Our body's were created to live forever, before the curse of death. In all actuality, cells with extreme amounts of pressurized oxygen applied to them, act in their original course, maintaining all livelihood to the body.
And that would kill the idea of cancer too.
Cancer is a disease, and disease didn't come into the world, according to the accounts in Genesis, until after Adams' sin.
Hey Ichneumo,
This is a little beyond your grade school dialogue.
It doesnt matter what the population of a species is.
If there is a mutation and a species starts the process of evolving into another species, the whole process starts over with a population of ONE.
There are only so many reproductive life cycles available in the allotted time frame.
The life tree of any one species is only a single series straight line.
Oh jeezz ... please let me know if you're under eight years old?
I don't want to break the news to you about Santa ...
Maybe you've stopped learning, sir, but I'll never know it all....
Don't ever post me again, cause I have no patience or appreciation for people like you with that sort of ignorant and inconsiderate mentality!
Pssst, Courtney!
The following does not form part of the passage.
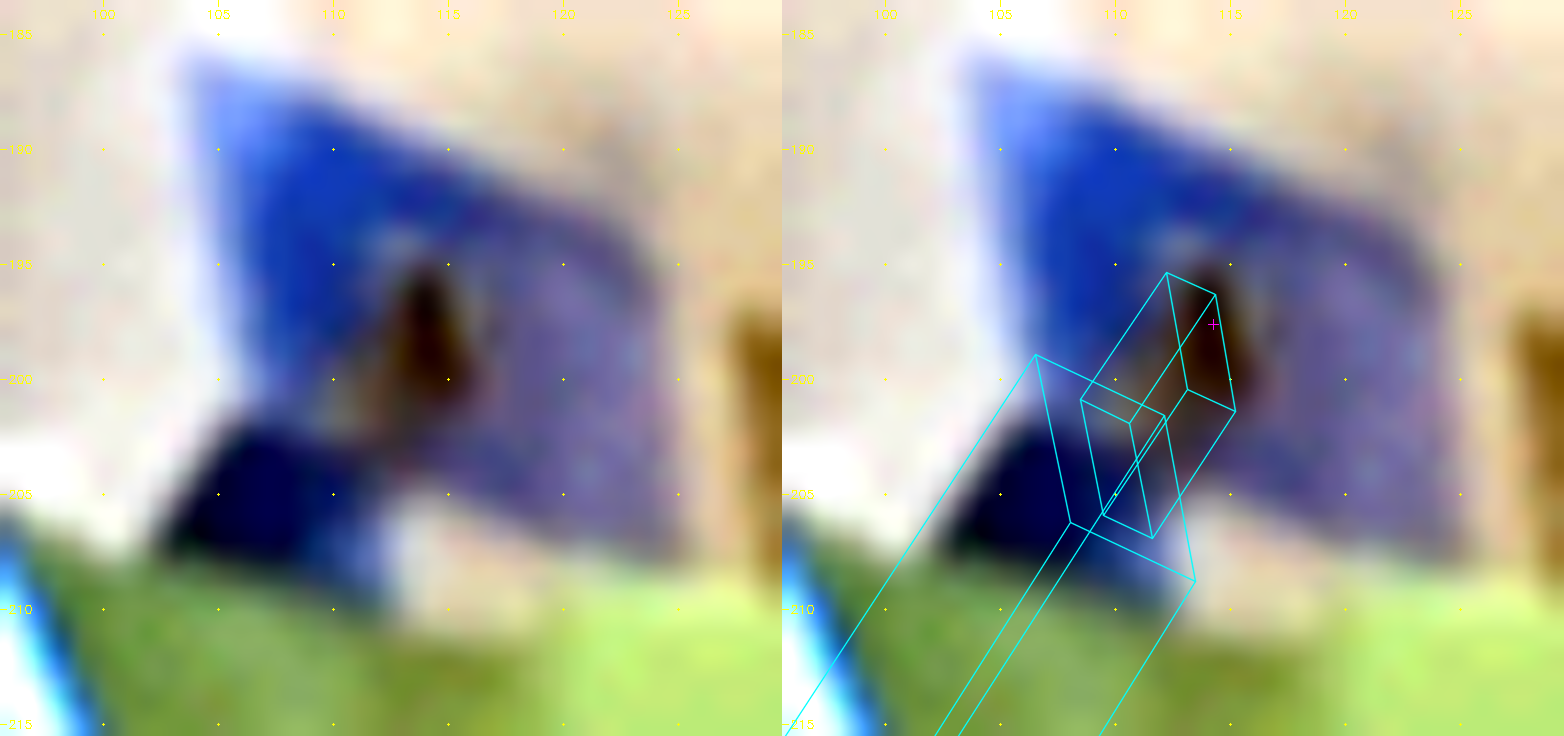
Kent Hovind isn't a doctor. He's an embarrassing fraud, tax cheat, and scoflaw. It's all on the net (Google is your friend.)
Just sayin...
You'd do well to read Ichneumon's post on this subject again, this time for comprehension. Your hypothesis bespeaks multiple incomprehensions on your part, so many that it seems unlikely that you have made any effort to understand how populations evolve. You think you've got your "gotcha" that somehow 99% of PhD biologists haven't spotted, and you don't want to let go of it. Fine. Here's a hint though; Mendelian genetics has enormously strengthened evolution, not weakened it. In Darwin's time genetics wasn't known and it was a serious potential weakness of the theory that no-one knew why beneficial differences between offspring and parent didn't just dilute through the population as time went on. Genetics explains the lack of dilution.
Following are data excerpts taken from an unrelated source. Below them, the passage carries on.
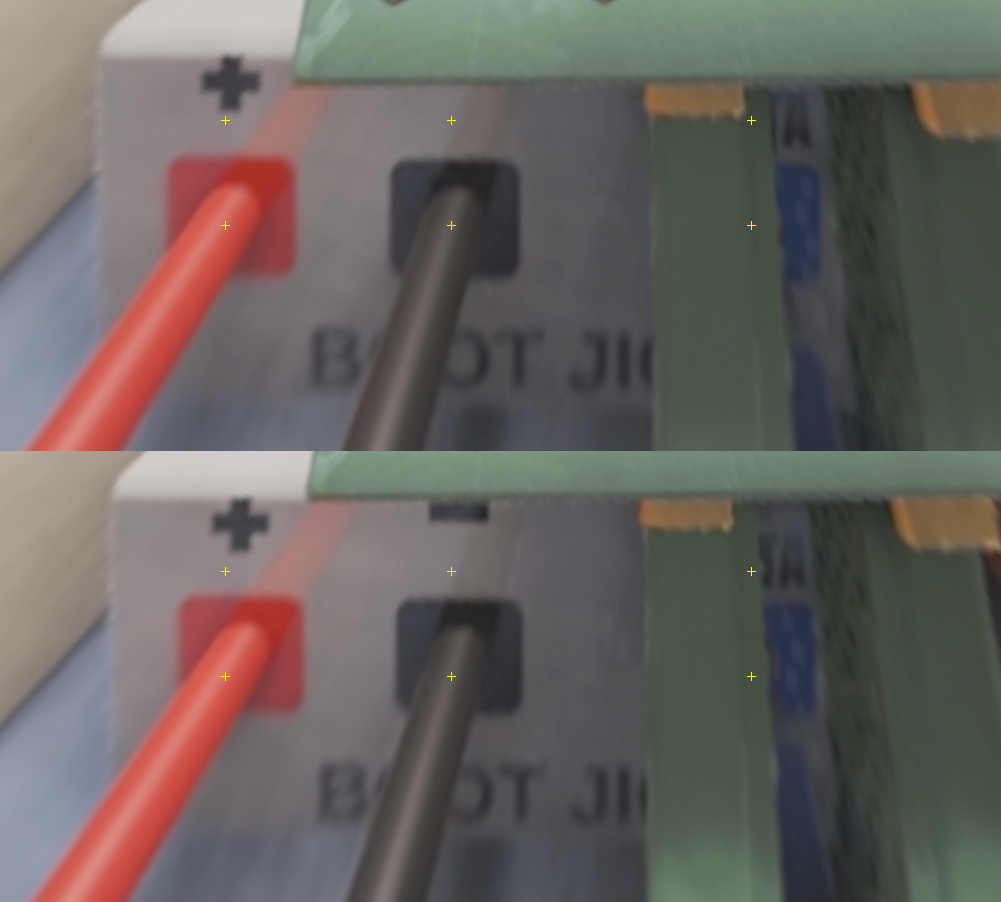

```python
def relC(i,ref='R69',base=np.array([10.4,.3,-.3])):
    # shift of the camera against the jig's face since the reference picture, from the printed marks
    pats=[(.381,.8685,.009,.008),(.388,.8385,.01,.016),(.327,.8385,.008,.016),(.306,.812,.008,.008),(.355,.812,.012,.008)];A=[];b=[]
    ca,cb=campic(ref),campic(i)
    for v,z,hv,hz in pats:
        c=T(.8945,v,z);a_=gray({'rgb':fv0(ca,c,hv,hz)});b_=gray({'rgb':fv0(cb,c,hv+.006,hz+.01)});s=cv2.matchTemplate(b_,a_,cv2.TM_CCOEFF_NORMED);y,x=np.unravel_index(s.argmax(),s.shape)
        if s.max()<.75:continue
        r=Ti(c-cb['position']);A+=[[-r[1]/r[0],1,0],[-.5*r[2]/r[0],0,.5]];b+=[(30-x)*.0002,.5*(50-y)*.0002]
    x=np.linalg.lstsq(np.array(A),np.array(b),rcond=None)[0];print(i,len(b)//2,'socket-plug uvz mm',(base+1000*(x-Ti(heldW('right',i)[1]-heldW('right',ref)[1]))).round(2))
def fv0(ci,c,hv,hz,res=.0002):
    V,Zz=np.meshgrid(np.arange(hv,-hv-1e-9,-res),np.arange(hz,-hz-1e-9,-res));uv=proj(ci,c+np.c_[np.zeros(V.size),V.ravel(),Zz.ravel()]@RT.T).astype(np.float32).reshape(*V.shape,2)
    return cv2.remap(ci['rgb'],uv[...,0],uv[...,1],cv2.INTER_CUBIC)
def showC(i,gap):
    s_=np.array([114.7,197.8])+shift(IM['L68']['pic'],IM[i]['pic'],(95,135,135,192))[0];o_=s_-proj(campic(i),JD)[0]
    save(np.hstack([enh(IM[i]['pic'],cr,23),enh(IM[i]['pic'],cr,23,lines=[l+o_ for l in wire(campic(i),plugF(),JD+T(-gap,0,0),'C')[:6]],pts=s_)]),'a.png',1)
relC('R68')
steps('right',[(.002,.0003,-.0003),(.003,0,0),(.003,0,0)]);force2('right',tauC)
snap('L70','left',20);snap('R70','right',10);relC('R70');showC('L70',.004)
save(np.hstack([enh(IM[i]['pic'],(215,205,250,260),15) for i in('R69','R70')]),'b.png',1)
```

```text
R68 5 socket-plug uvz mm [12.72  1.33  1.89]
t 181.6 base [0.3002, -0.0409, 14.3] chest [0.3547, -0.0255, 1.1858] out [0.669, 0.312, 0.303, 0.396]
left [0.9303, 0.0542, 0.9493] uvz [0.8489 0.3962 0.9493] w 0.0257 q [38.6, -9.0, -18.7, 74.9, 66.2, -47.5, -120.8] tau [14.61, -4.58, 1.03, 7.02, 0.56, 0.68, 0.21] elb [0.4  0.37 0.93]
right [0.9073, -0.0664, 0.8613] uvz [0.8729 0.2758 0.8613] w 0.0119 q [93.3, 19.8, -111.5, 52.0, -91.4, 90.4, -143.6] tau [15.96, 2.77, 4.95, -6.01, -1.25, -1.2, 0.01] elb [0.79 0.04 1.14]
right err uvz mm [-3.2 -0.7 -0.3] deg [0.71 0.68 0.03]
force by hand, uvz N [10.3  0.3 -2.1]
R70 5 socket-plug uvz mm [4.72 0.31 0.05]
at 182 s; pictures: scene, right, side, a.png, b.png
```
This is one of the sillier aspects of the creationist mindset; that you/they spot an objection to mainstream science that a 10 year old could understand, and they think therefore that they've found something that invalidates multiple scientific fields of endeavour that hundreds of thousands of people spend their working lives studying. Presumably you think that either (a) all professional biologists are stupid or (b) all professional biologists are knowingly engaged in an atheist conspiracy to destroy Christianity or (c) both (a) and (b). If you are a young-earth-creationist you can extend that to "all scientists are fools or liars or lying fools".
I've called most of the people who he mentions in his videos, the ones that use the oxygenized pressure tanks, and found out most of what he says is true.